Prompt chaining involves linking multiple prompts together, where the output of one prompt serves as the input for the next, enabling complex, multi-step tasks to be performed by AI. Tool integration refers to connecting AI models with external tools or software, allowing them to access additional data, perform calculations, or execute actions beyond text generation, thereby expanding their capabilities and making them more useful for diverse applications.
Prompt chaining involves linking multiple prompts together, where the output of one prompt serves as the input for the next, enabling complex, multi-step tasks to be performed by AI. Tool integration refers to connecting AI models with external tools or software, allowing them to access additional data, perform calculations, or execute actions beyond text generation, thereby expanding their capabilities and making them more useful for diverse applications.
What is prompt chaining?
Prompt chaining is the practice of linking several prompts so that the output of one serves as the input for the next, enabling step-by-step tasks to be tackled by AI.
How does prompt chaining help with complex tasks?

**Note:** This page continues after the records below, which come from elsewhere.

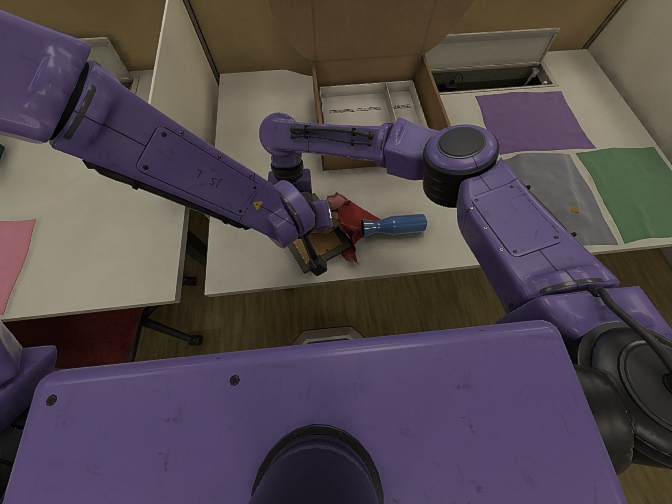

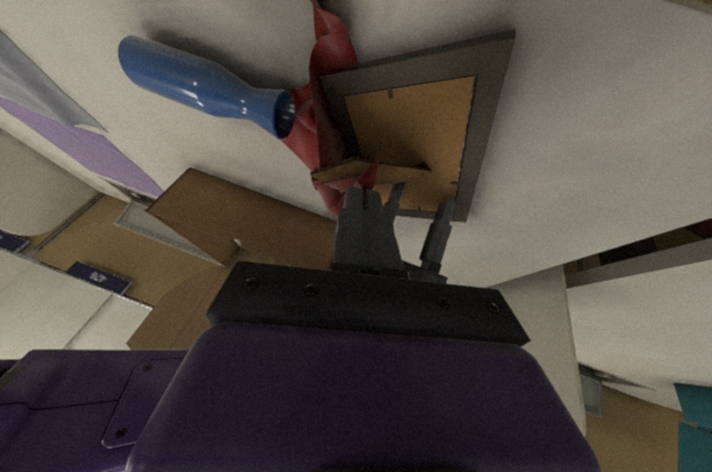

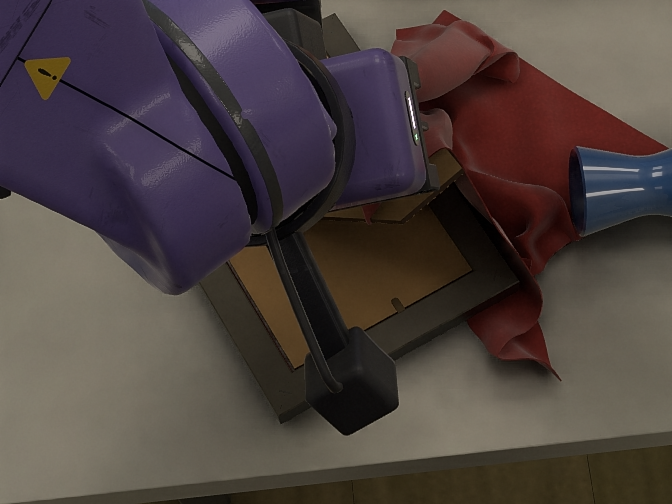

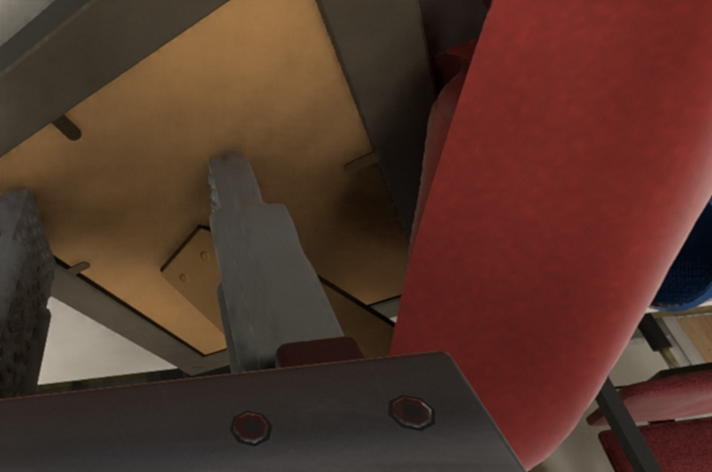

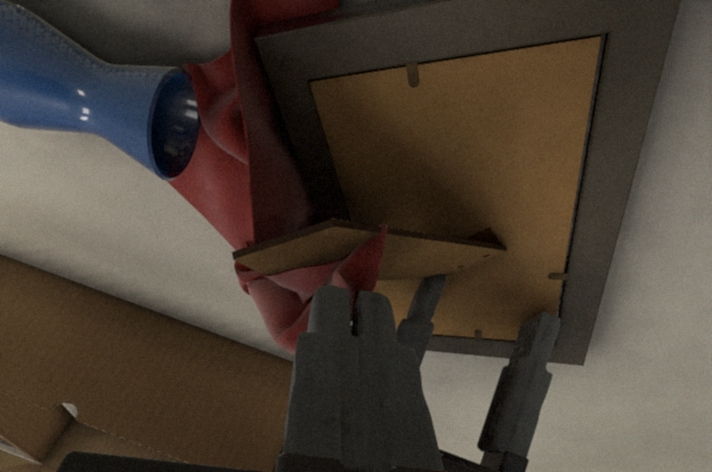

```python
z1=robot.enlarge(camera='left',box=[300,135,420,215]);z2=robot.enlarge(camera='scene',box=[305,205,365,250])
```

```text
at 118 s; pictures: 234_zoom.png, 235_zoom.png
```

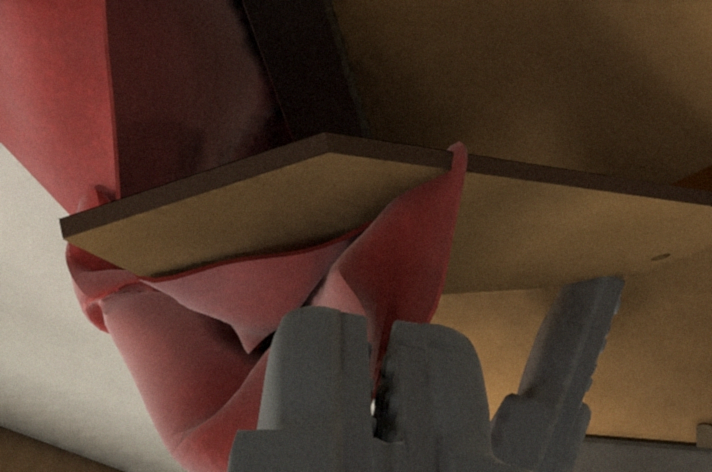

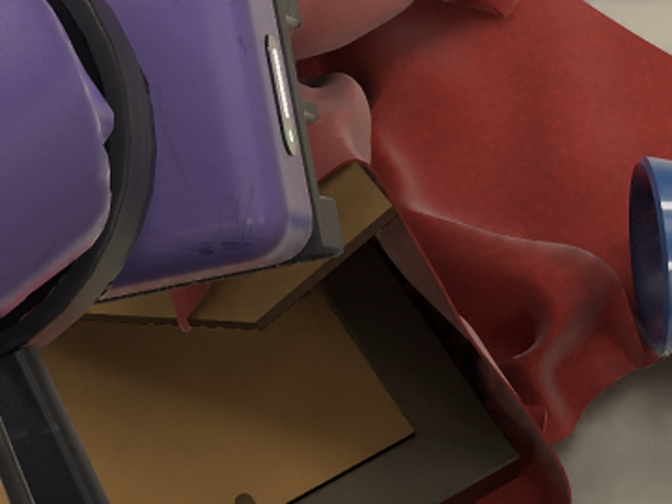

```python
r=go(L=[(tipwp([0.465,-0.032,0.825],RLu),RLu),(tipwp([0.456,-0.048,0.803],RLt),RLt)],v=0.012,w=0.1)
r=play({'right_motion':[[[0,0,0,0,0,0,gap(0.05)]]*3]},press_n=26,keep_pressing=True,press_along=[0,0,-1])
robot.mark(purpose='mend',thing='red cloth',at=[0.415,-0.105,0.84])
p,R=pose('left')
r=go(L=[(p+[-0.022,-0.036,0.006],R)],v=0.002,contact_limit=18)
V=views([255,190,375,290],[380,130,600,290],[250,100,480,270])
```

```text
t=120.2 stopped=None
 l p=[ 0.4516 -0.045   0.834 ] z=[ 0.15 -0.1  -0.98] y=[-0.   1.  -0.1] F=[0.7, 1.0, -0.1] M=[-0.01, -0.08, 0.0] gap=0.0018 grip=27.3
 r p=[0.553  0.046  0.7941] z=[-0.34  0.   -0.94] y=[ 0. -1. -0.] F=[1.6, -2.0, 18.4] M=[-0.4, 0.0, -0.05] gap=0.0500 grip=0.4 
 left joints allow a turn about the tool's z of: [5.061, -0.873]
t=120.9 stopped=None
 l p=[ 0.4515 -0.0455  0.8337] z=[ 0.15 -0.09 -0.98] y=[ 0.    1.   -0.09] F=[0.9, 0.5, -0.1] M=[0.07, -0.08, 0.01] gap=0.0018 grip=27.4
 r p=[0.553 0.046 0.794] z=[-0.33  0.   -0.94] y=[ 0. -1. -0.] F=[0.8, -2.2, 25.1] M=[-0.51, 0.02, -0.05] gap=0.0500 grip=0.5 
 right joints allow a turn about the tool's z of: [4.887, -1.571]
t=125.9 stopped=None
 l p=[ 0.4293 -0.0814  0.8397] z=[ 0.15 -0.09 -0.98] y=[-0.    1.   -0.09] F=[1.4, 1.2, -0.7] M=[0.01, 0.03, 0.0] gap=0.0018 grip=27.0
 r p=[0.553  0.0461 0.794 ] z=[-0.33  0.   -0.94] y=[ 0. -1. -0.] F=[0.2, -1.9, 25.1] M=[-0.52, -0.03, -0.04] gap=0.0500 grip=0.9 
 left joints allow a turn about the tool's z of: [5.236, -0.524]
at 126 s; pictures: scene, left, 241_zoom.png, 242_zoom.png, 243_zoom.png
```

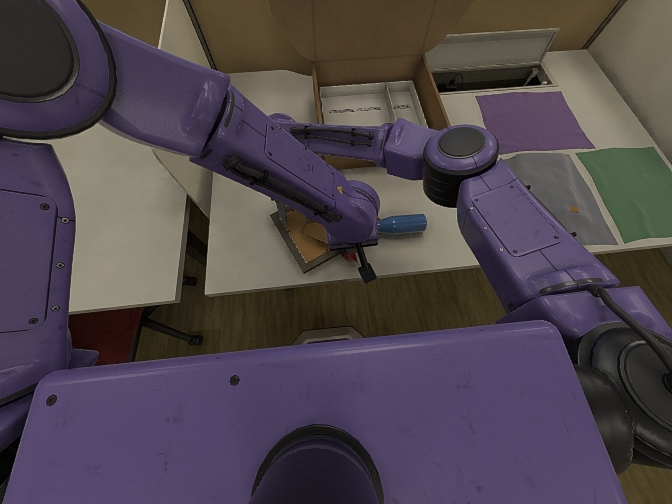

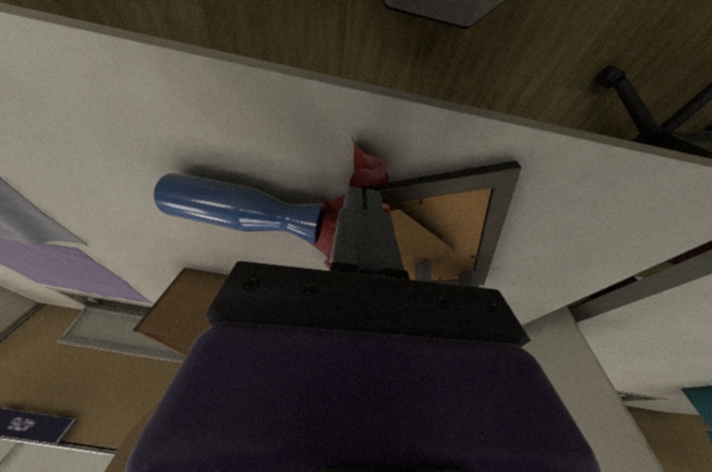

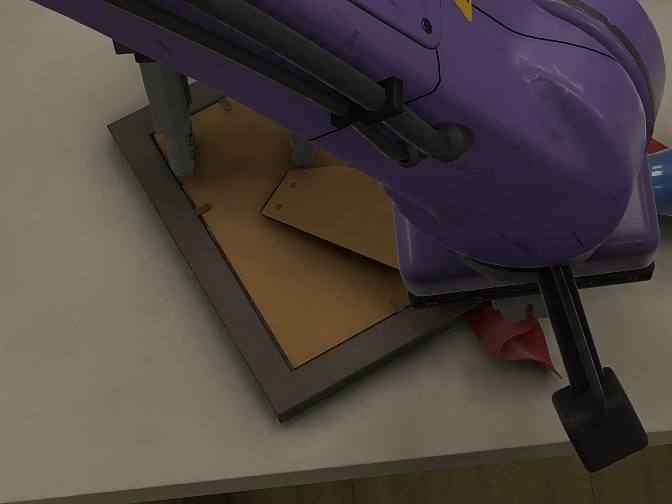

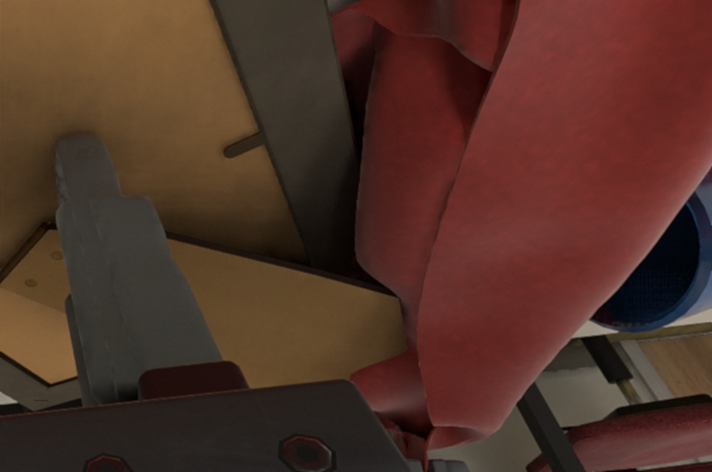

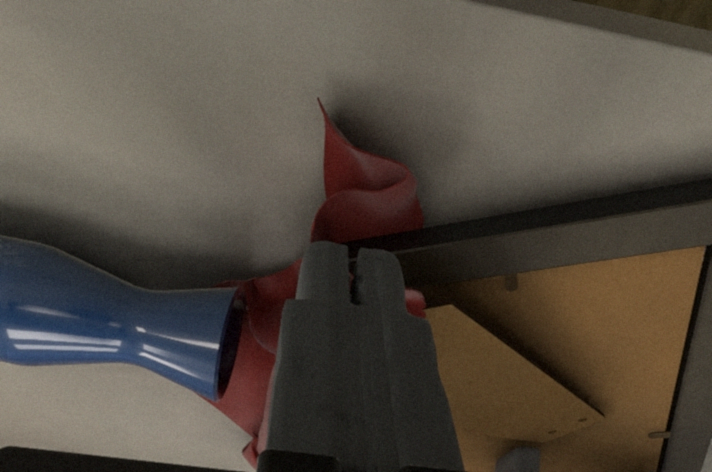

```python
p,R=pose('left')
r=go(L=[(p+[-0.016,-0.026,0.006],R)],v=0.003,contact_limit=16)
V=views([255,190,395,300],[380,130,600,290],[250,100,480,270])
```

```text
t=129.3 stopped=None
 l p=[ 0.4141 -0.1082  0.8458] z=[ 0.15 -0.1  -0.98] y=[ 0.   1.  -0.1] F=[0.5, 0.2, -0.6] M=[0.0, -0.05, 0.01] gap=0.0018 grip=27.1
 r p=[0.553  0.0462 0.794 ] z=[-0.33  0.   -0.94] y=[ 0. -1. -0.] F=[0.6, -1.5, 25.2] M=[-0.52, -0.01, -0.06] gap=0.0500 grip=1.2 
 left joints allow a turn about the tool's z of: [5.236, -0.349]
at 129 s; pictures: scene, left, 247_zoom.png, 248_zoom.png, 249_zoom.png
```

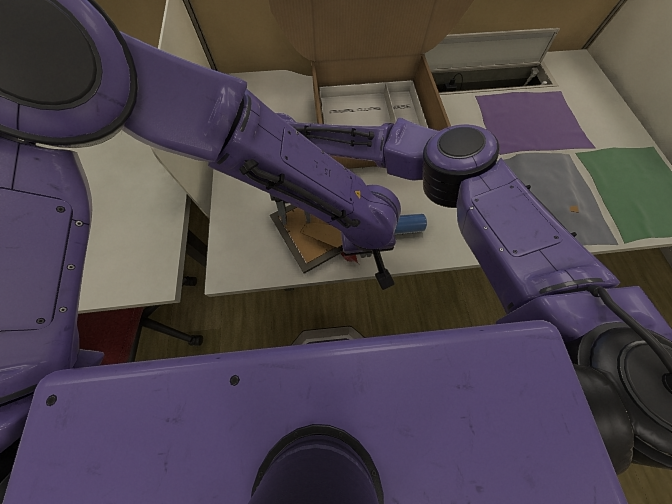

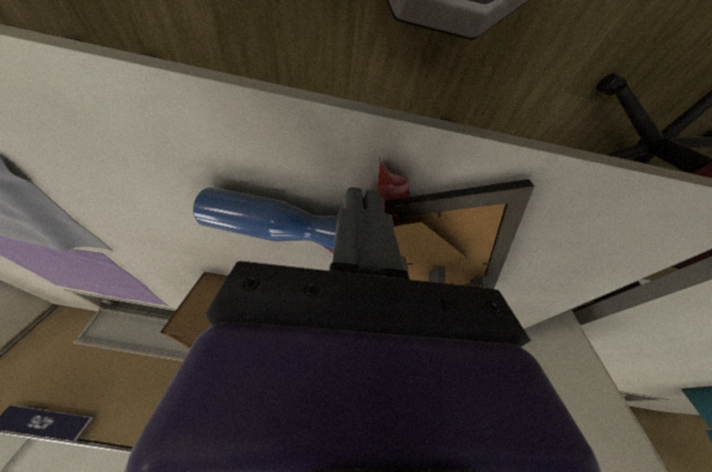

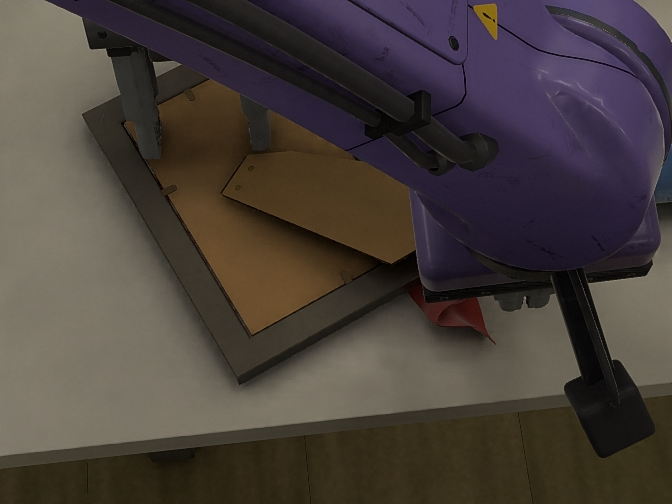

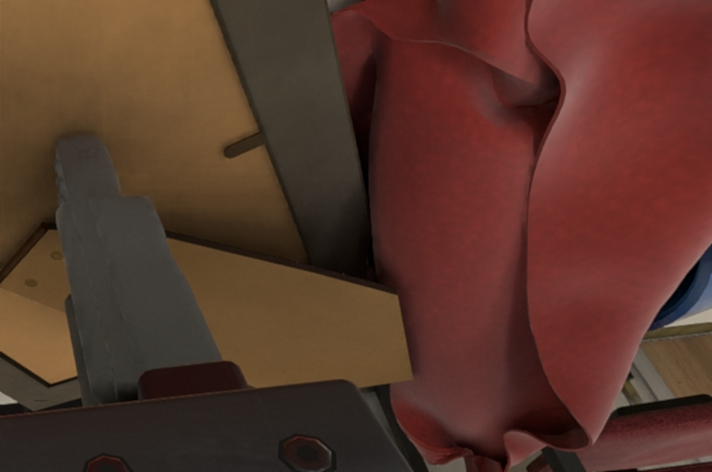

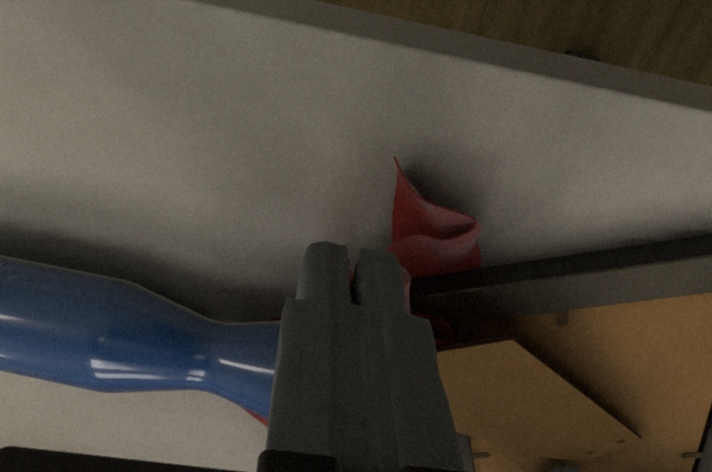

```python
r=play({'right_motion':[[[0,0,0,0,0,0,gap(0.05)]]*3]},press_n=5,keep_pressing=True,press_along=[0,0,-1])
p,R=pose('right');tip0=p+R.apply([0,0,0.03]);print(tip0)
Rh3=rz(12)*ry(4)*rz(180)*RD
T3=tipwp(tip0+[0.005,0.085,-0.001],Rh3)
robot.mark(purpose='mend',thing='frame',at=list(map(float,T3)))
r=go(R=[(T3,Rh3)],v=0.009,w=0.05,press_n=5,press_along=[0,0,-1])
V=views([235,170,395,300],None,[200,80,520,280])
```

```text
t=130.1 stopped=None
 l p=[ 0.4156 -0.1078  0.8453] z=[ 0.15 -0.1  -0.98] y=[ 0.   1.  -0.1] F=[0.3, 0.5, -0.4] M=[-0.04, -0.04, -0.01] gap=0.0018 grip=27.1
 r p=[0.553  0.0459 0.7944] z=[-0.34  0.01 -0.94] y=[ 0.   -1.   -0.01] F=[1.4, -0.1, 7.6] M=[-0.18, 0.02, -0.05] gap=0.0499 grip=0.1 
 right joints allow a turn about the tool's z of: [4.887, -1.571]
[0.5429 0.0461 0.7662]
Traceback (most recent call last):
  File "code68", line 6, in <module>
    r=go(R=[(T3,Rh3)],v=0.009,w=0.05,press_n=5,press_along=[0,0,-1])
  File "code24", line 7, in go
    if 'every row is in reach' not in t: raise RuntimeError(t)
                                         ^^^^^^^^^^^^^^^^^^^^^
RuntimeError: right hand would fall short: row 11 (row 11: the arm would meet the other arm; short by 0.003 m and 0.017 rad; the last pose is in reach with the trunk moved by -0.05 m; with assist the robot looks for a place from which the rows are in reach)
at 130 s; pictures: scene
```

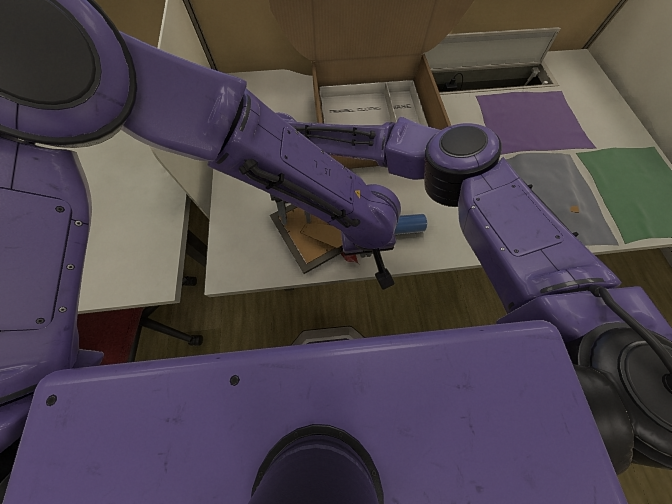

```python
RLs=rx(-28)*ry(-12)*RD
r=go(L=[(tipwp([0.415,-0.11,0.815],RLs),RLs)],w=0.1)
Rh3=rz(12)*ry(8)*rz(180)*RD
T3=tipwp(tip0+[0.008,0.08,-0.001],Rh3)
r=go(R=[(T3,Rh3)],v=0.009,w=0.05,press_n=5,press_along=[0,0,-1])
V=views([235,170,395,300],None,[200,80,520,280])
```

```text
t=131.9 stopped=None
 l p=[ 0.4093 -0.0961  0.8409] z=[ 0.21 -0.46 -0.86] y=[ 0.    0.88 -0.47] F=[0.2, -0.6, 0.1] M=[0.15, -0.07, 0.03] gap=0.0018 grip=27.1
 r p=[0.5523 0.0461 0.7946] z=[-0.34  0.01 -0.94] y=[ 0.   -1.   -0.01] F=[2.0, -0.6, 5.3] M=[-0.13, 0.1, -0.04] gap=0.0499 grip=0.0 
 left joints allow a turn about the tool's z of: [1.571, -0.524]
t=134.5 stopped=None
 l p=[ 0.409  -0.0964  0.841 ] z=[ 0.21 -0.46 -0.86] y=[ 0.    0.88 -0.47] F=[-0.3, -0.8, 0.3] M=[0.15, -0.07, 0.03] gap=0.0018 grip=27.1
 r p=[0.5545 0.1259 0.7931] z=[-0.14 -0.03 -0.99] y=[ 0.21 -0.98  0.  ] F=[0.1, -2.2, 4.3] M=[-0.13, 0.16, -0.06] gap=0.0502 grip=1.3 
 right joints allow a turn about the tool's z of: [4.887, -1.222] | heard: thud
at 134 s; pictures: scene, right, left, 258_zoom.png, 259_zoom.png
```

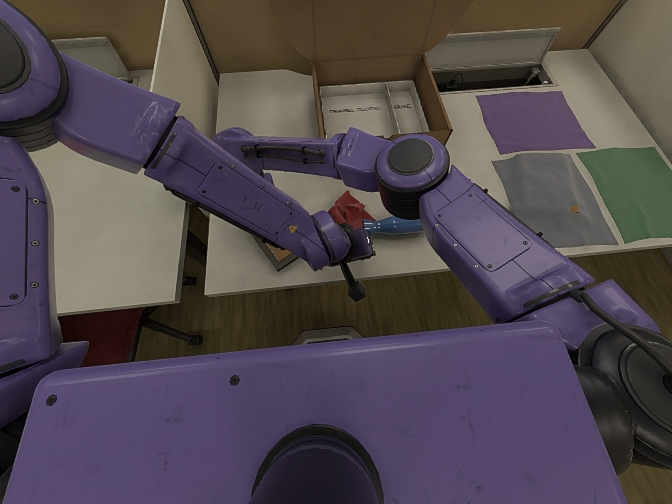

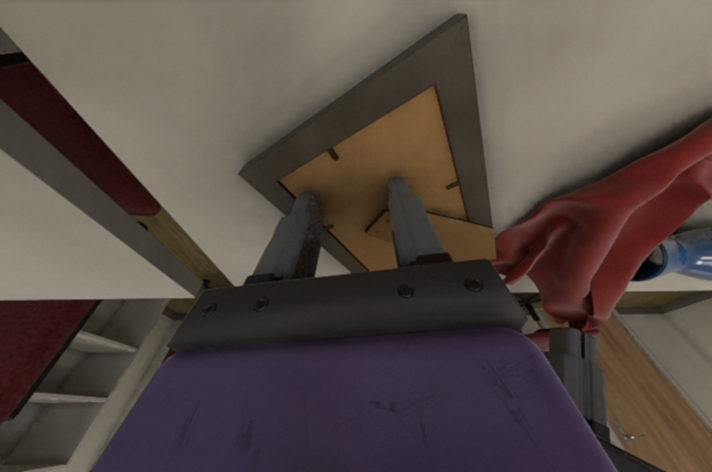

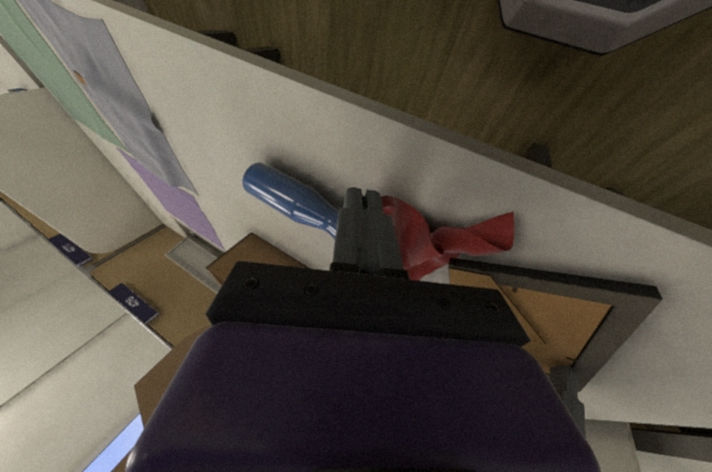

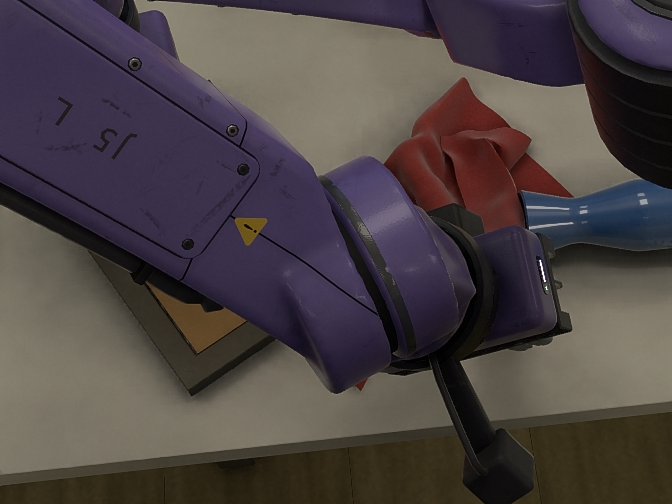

It breaks a complex goal into smaller stages, allowing the AI to perform reasoning, transformations, or decisions across multiple prompts.
What is tool integration in AI?
Tool integration connects an AI model to external tools or software (such as APIs or apps) so it can access data, run actions, and extend its capabilities beyond its built-in knowledge.
Why is tool integration useful for online life tasks?
It enables real-time data access, automation, and interoperability with the tools you use, improving efficiency and accuracy.